Я прикрываю глаза, испытывая невероятное облегчение. А ещё радость и счастье. За спиной словно крылья вырастают, когда после наших признаний Герман целует меня. Внутри всё плавится до состояния горячего сладкого шоколада. Атмосфера разряжается, и мы в спокойном настроении едем домой.
Но только до лифта. А в нём что-то случается снова.
— Ты так просто готов был меня сегодня отпустить? — спрашиваю, не выдерживая. Мне почему-то очень-очень важно знать это.

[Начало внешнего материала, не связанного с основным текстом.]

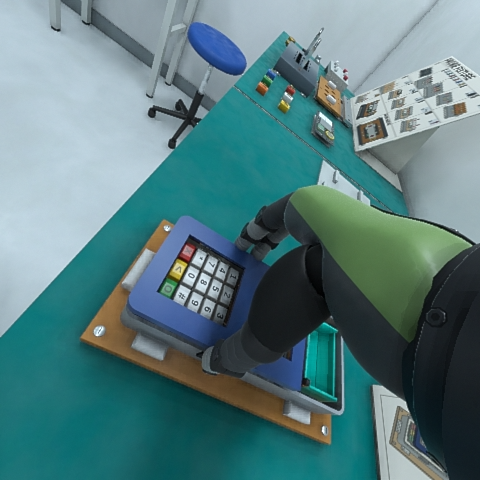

— Нет, конечно, — усмехается. — Наивная ты какая, девочка моя. Никуда я тебя больше не отпущу.
Прямо тут, в кабине лифта, между нами будто искра проскакивает. Резкая вспышка возбуждения от одних лишь скрестившихся взглядов. Воздуха сразу становится мало, а тело начинает пылать так, что хочется прямо здесь и сейчас сорвать одежду с себя. И с Германа…

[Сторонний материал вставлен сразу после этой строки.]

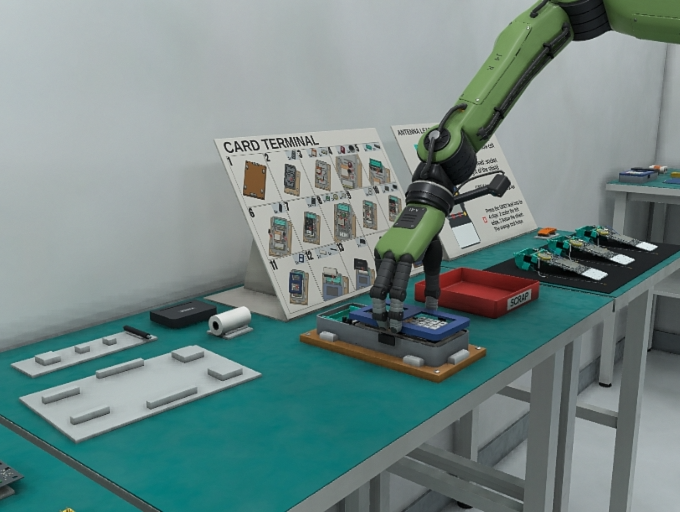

Мы бросаемся в объятия друг к другу и сталкиваемся губами. Целуемся, словно боремся. Не нежно и мягко, а будто каждый отвоёвывает своё.
— Скажи мне, Женя, — Герман почти рычит, прижимая меня к металлической стенке лифта, — что в тебе такого, что я разум теряю? До квартиры три метра, а мне хочется замуроваться с тобой в этом долбанном лифте, потому что эти самые три метр кажутся сейчас непреодолимыми километрами?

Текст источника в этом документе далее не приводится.